You can take the girl from the ocean, but you can't take the ocean away from the girl!

Below, you will see five pictures I have taken of seagulls. Can you tell which one's are taken while I was at work versus at the beach?


#1


#2


#3


#4


#5

#1, 2 and 3 seagulls are from where I work.
#4 and 5 seagulls are taken above the ocean.

Thursday, March 11, 2010

Postcards From Big Sur ~


Where the sea meets the sky.


There is a house on this cliff. Can you see it?


An enchanting tree.


A tree exposing it's roots.


The path to Julia Pfeiffer Burns State Park.






















Mushrooms scattered on the bed of canyon.
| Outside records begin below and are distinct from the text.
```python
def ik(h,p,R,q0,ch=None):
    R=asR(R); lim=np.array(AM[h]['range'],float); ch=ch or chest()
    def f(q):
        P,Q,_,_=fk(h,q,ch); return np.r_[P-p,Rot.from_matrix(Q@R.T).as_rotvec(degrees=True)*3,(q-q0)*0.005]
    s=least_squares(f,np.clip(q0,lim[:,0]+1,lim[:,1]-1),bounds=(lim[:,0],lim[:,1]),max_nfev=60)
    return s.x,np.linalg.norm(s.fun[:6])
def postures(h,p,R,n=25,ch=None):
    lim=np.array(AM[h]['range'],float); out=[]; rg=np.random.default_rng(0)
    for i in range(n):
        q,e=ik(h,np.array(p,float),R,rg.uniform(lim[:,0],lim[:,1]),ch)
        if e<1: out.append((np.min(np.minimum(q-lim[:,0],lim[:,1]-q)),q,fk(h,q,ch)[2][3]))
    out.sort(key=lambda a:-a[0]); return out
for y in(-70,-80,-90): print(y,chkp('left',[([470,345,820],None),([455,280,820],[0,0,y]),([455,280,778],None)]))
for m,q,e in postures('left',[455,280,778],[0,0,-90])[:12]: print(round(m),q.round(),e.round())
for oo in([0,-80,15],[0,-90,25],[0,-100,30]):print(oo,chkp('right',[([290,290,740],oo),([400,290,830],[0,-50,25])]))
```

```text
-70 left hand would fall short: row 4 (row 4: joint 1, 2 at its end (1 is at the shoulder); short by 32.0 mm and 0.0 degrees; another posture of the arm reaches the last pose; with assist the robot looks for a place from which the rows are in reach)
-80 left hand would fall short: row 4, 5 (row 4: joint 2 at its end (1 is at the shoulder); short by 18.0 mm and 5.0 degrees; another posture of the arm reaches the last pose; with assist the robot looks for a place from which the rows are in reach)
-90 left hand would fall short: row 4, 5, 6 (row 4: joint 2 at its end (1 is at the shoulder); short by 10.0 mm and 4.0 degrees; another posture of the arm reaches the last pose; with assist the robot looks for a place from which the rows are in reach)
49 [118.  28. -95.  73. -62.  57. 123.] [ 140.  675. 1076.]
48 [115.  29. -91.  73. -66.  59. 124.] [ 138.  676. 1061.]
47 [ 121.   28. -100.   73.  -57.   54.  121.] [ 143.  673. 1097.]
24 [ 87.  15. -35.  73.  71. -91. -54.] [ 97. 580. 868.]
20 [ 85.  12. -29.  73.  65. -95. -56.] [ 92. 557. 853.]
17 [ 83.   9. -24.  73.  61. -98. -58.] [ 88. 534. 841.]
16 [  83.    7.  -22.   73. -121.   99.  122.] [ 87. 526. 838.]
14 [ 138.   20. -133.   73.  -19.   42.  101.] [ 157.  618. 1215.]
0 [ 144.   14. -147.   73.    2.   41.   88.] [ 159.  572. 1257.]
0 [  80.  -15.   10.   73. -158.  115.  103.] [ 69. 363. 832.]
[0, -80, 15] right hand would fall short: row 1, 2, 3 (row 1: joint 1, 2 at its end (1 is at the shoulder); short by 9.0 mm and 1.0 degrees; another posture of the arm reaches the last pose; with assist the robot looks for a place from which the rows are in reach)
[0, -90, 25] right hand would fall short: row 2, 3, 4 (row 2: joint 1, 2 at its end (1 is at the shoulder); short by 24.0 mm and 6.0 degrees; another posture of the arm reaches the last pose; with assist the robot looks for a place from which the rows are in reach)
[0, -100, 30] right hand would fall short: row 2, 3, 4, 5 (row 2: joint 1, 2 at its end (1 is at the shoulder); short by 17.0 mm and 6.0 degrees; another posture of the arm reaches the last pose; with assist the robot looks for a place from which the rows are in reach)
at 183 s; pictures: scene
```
Beauty in a beer bottle, placed in the bathroom window.


1932 Bixby Bridge

Friday, March 5, 2010

God Save the Queen



Every now and then, my daughter and I will have a little tiff about the chores that need to be done around the house. What it comes down to is this, we both don't want to do them. I will never forget this one time it was getting pretty heated. Charlie was sitting in his recliner chair and I raised my voice and said, "You act like you are the princess and this is your castle, well let me tell you something, if your the princess, I AM THE QUEEN!" At that moment, Charlie put down the newspaper he was reading and said, "Well then, let's not forget, I am the KING and I am telling you better both stop this arguing!" At that moment, Diandra and I both looked at each other and started busting up laughing. With Charlie chiming in on our argument, it lightened things up between Diandra and I. It did leave me feeling a little of what a queen might feel married to a king.

Wednesday, March 3, 2010

This Little Light Of Mine ~


Point Sur Lighthouse

Recently on one of my blog post's, someone left a comment. It said, "Do you have a life?" I was, to say the least, taken back. I sat in front of the computer screen, stared at the comment and feeling a little defensive said out loud, "Well... sweetie, I AM TRYING TO!" I followed the commenter's trail and realized that was just her signature way of looking at life by reading her profile. I abruptly deleted her comment from my post as if I was shaking any negative energy from my cyber space proximity. I have come back to the thought of that comment, many time's since. It made me feel like maybe... I was boring and look more closely to what I do with my time or even what I post for that matter. Even if it was her way of looking at things in general, something inside her made her come to that conclusion about me, to actually type out her thought and glide the mouse over to the comment icon and click. I wish I didn't delete it now. I have gotten some comments on my faith in the past and even some that nicely put me back into shape. I like to think that I can take criticism and believe everyone has the right to their own opinions. I try to look at it constructively; serving to improve. I will continue to be me and I look forward to what life will bring me and what I will learn from it.

I realize that when you have a blog, you are literally putting yourself out there and leaving yourself vulnerable. I like to think the positive connections outway the negative and am so thankful for the new friendships that I have found here through blogging.

So blog world... thank you for the connections you have brought me!